Ahora miró fijamente la luz en el centro de la mesa favorita de su madre, una mesa con tapa de mármol que su padre usaba para el papeleo nocturno de las cuentas y que la familia empleaba también para comer y que ahora su madre sólo dedicaba a este último menester. Miró la luz doméstica y adivinó que había invertido toda la imaginación temblorosa y todo el deseo apasionado de la luz recordada en esa húmeda mansión del verano, en este simple artefacto casero, esta necesidad, esta lámpara de gas con pantallas verdes.

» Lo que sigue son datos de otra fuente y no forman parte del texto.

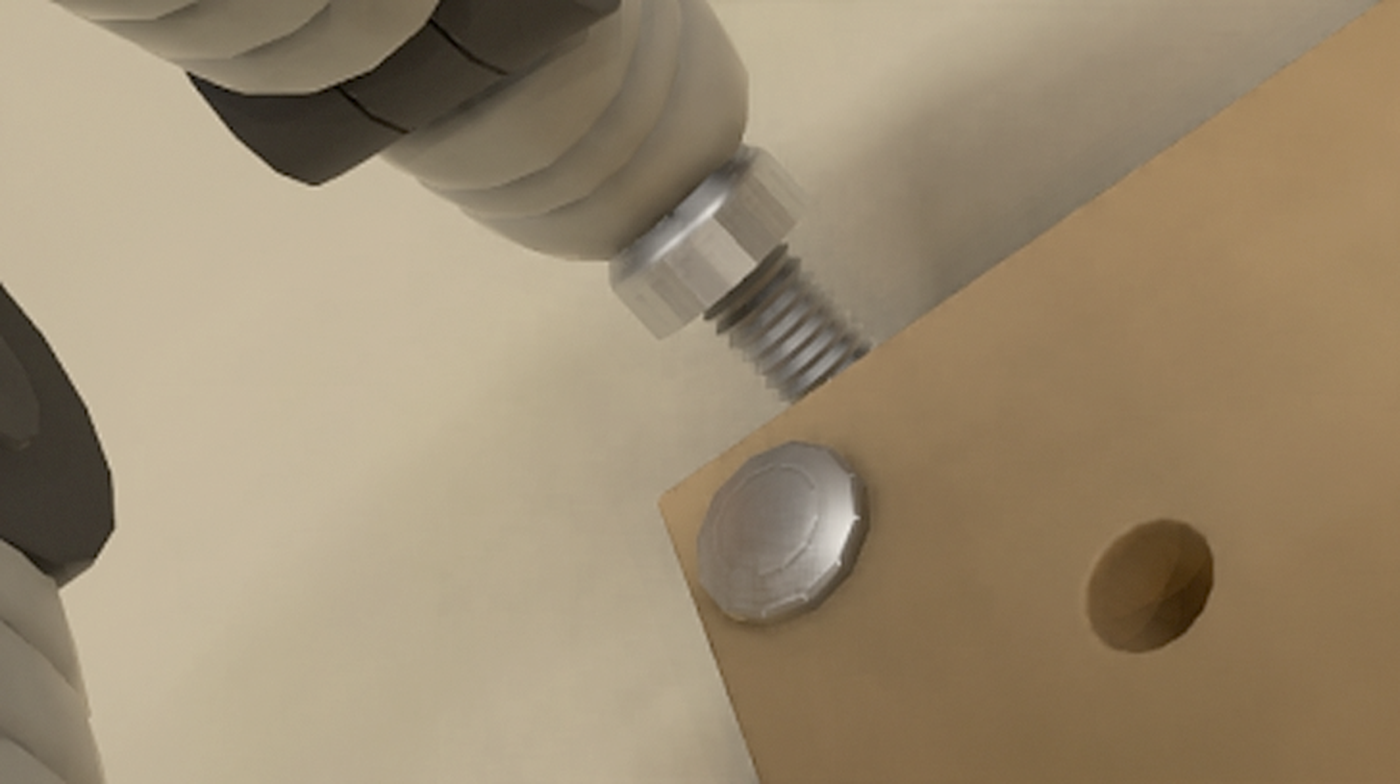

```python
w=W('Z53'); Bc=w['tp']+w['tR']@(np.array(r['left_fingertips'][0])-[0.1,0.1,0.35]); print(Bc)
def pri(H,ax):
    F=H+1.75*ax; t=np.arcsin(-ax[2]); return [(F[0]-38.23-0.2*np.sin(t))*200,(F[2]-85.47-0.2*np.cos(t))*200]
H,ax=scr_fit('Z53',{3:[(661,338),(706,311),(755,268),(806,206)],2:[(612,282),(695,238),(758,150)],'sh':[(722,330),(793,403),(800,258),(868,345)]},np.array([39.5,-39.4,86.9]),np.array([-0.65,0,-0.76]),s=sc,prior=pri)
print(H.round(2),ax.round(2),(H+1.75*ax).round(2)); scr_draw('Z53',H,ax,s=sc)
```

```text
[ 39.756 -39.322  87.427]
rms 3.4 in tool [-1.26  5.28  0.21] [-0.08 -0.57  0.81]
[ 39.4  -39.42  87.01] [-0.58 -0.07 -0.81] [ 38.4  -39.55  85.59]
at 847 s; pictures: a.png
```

Alargó la mano y tomó la de su madre para anunciarle que ya se iba. Su madre lo sabía ya. Hasta había abierto la carta de los señores Miranda, sin pedirle permiso primero o excusas ahora.

Miss Harriet Winslow, 2400 Fourteenth Street…

– Una señorita cultivada, pero terca y fantasiosa…

No importaba; ella tampoco escuchaba más a su madre.

No se daba cuenta, pero la promesa de felicidad y juventud de la hija sólo era evidente en la cara de la pobre madre. La luz obraba esta transferencia, este regalo de la hija. Una luz. Quizás la misma que ella había perseguido como un espectro en la mansión decadente: esa misma luz habría llegado hasta aquí, a su pequeño apartamento, a cumplir el deseo de la señorita Winslow: que mi madre refleje la brillante luz de mi infancia, que la hija deje de reflejar la sombra entristecida de la madre.

Soñó: la luz se detuvo al pie de la escalera de servicio, junto al sótano que era el último y más sombrío laberinto del cascarón inservible, de la fachada amedrentada y efímera del lujo y del deber washingtonianos, la blancura de panteón de la ciudad, sus pozos negros, y el olor se volvió más fuerte; ella reconoció primero la mitad de ese olor, el olor de colchones viejos y alfombras mojadas; en seguida también la otra mitad, el olor de la pareja acostada allí, el olor agridulce del amor y de la sangre, las axilas húmedas y los temblores púbicos mientras su padre poseía a la negra solitaria que vivía allí, quizás al servicio de unos amos ausentes, quizás ella misma la señora repudiada de esta casa.

– Capitán Winslow, estoy muy sola y usted puede tomarme cuando guste.

El señor Delaney, que fue su novio durante ocho años, olía a lavandería cuando le robaba un beso, mientras se paseaban en las noches de verano, y más tarde, cuando todo concluyó, ella lo vio viejo y usado sin su cuello Arrow almidonado, y él le dijo: Bueno, qué pueden ser las mujeres sino putas o vírgenes.

– ¿No te alegras de que te haya escogido como mi chica ideal, Harriet?